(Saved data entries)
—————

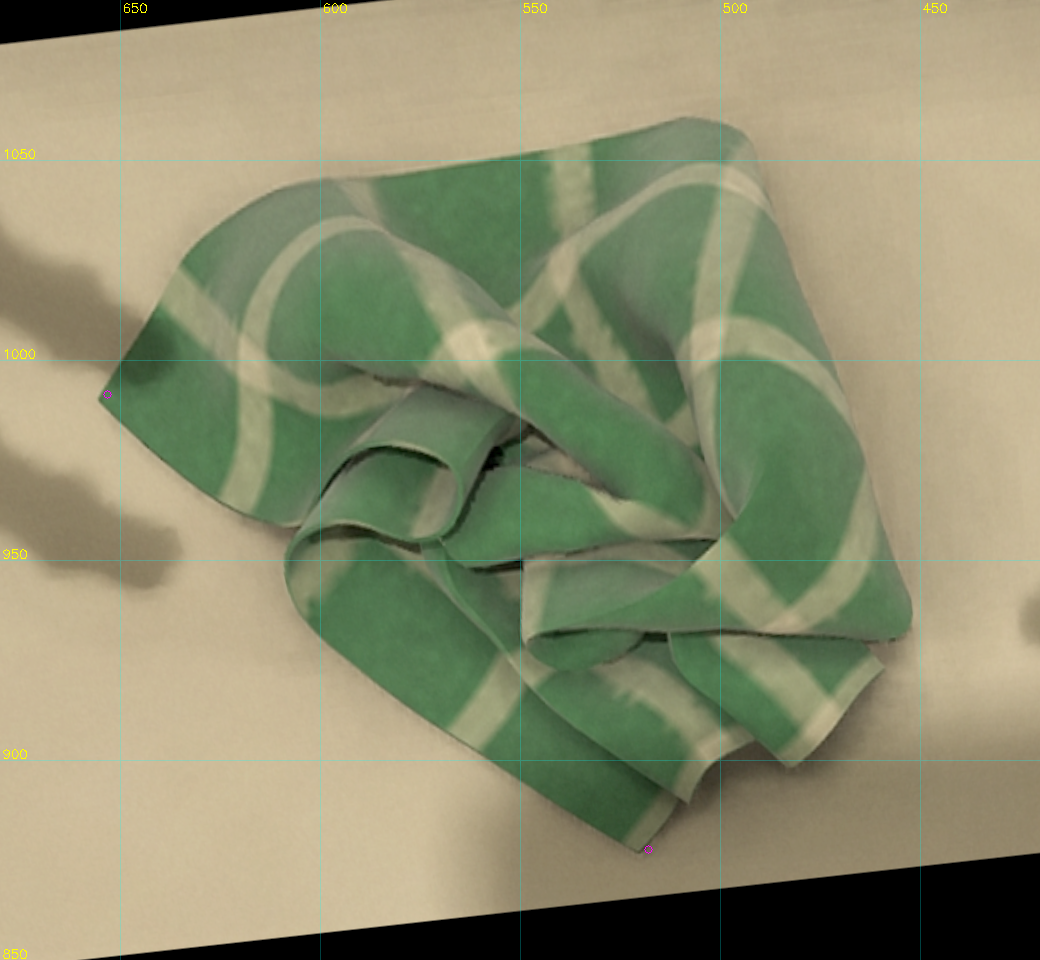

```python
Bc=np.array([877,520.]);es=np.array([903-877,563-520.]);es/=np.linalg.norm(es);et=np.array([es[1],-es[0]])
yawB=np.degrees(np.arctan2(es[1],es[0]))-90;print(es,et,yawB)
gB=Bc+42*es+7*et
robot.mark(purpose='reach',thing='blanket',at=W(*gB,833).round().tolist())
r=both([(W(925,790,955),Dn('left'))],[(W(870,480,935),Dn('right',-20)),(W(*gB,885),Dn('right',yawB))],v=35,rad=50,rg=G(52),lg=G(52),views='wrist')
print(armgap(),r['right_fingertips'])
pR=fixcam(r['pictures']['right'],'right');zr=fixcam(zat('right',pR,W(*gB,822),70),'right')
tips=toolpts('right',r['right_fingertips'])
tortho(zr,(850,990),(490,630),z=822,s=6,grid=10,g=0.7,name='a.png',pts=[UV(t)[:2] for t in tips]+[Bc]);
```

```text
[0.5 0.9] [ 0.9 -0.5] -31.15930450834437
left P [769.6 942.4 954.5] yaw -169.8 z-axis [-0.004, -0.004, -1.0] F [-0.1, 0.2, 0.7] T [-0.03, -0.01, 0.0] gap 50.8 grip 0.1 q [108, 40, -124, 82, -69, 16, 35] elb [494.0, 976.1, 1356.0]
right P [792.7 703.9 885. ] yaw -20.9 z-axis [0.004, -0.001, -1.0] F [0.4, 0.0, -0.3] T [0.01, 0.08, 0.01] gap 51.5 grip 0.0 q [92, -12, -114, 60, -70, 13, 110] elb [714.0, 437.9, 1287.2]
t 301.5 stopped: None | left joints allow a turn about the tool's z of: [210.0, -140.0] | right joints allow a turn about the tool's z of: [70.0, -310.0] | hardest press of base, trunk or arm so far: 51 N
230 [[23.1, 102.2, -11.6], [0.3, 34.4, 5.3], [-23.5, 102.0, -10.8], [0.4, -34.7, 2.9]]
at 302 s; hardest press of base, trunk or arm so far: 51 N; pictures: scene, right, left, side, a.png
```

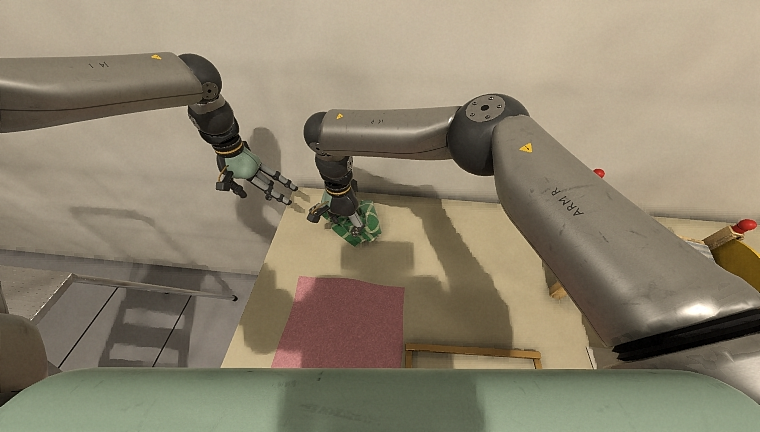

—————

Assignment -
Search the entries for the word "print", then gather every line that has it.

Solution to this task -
yawB=np.degrees(np.arctan2(es[1],es[0]))-90;print(es,et,yawB)
print(armgap(),r['right_fingertips'])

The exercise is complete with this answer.